Friday, July 25, 2008

July 25: St. James and Humanae Vitae

Today is significant for two reasons:

1. Today is the feast of St. James the Greater, the patron of the first parish I was assigned to after ordination.  I spent five years there.  Since then, every Mass I celebrate on July 25 fills my mind with flashbacks of those years.  What's that Beatles song?  "There are places I remember, all my life..."

2. Today is the 40th anniversary of Pope Paul VI's Humanae Vitae.  How do you describe it, in a nutshell?  Remember the movie "Men in
 Remember that teeny, tiny gun that Tommy Lee Jones gave Will Smith to use?  Remember how, when he finally shot that gun it had huge power to it?

THAT'S what Humanae Vitae has been in the life of the Church.

To begin with, the first thing that one notices is the size of the encyclical.  It's a short read.  My copy of it (purchased years ago from the Daughter's of St. Paul, back in the days before Vatican documents were available online) has only 15 pages.  Compare that to the 145 pages of Pope John Paul's Veritatis Splendor, 158 pages in Pastores Dabo Vobis, or 167 pages in Evangelium Vitae.  Fifteen pages, containing 31 paragraphs, that's all.

What is it the "center of the storm"?  Here it is, found in paragraph 11:
"... each and every marriage act (quilibet matrimonii usus) must remain open to the transmission of life."
Ladies and Gentlemen, you're looking at what was, in 1968, the rough equivalent of Plutonium in the life of the Church.  And, like any radioactive element, it's half-life continues to affect the Catholic Church today.

Here's what Pope Paul wrote in Humanae Vitae to Priests:
And now, beloved sons, you who are priests, you who in virtue of your sacred office act as counselors and spiritual leaders both of individual men and women and of families—We turn to you filled with great confidence. For it is your principal duty—We are speaking especially to you who teach moral theology—to spell out clearly and completely the Church's teaching on marriage. In the performance of your ministry you must be the first to give an example of that sincere obedience, inward as well as outward, which is due to the magisterium of the Church. For, as you know, the pastors of the Church enjoy a special light of the Holy Spirit in teaching the truth.

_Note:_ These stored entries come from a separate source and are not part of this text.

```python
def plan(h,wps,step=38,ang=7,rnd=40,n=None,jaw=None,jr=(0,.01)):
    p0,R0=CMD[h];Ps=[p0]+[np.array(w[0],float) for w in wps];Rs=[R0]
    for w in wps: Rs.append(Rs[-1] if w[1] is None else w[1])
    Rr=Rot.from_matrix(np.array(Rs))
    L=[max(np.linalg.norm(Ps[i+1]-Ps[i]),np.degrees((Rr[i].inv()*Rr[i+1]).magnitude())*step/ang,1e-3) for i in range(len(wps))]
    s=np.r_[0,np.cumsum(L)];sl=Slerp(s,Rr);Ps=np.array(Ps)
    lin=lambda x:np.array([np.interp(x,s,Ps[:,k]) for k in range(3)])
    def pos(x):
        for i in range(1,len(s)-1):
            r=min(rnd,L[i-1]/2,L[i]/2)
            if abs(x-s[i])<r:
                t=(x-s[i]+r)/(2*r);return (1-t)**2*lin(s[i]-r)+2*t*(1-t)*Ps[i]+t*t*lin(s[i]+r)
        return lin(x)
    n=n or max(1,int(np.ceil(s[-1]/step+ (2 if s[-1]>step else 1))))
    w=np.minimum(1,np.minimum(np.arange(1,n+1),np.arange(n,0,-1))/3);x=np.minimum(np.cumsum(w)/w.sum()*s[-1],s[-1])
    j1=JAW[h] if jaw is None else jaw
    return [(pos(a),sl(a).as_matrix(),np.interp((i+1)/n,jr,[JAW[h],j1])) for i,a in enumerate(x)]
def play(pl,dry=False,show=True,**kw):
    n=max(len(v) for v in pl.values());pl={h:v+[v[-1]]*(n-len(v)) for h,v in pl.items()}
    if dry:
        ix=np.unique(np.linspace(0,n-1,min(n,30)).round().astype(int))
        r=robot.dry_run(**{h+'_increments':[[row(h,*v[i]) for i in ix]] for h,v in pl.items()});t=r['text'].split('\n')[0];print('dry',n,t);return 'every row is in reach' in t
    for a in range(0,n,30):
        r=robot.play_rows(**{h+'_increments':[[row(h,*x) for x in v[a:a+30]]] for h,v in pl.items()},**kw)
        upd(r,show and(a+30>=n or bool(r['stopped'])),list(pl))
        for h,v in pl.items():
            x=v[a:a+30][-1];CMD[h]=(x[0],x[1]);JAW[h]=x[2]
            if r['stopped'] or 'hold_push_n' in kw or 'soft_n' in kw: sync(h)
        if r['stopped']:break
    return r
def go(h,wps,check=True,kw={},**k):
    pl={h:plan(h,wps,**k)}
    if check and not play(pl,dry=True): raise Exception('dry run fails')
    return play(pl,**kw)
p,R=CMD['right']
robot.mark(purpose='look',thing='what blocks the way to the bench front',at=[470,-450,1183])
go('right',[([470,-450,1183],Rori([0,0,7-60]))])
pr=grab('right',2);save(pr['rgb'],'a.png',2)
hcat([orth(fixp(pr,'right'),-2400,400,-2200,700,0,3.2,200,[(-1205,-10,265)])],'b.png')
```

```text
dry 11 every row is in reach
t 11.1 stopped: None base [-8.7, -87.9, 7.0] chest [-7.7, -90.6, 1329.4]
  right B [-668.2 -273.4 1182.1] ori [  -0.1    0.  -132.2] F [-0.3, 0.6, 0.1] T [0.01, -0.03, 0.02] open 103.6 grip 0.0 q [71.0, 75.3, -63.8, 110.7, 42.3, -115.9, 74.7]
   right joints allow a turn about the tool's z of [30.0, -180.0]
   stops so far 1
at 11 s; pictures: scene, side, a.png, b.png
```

And this, rather than the arguments they put forward, is why you are bound to such obedience. Nor will it escape you that if men's peace of soul and the unity of the Christian people are to be preserved, then it is of the utmost importance that in moral as well as in dogmatic theology all should obey the magisterium of the Church and should speak as with one voice. Therefore We make Our own the anxious words of the great Apostle Paul and with all Our heart We renew Our appeal to you: "I appeal to you, brethren, by the name of our Lord Jesus Christ, that all of you agree and that there be no dissensions among you, but that you be united in the same mind and the same judgment."

29. Now it is an outstanding manifestation of charity toward souls to omit nothing from the saving doctrine of Christ; but this must always be joined with tolerance and charity, as Christ Himself showed in His conversations and dealings with men. For when He came, not to judge, but to save the world, was He not bitterly severe toward sin, but patient and abounding in mercy toward sinners?

Husbands and wives, therefore, when deeply distressed by reason of the difficulties of their life, must find stamped in the heart and voice of their priest the likeness of the voice and the love of our Redeemer.

So speak with full confidence, beloved sons, convinced that while the Holy Spirit of God is present to the magisterium proclaiming sound doctrine, He also illumines from within the hearts of the faithful and invites their assent. Teach married couples the necessary way of prayer and prepare them to approach more often with great faith the Sacraments of the Eucharist and of Penance. Let them never lose heart because of their weakness.

The "radioactivity" metaphor is poignant.  In the 40 years since it came out, some have treated the encyclical like it really was "radioactive", and avoided it altogether.  Others have been brave enough to draw near to it, knowing that, if handled properly, its power could be harnessed.  But for most people, Humanae Vitae, like nuclear power, is something they simply don't know enough about.

That can change.  Today, click on this link and read Humanae Vitae for yourself.  Remember the time it was written, 1968, and what the world was like at that time.

Read it and it may give you a new opinion about Pope Paul's courageousness and foresight.  Read paragraph 17 and decide for yourself whether, in 2008, Papa Montini could be considered a prophet because of what he wrote 40 years ago about what the consequences of a "contraceptive culture" would be.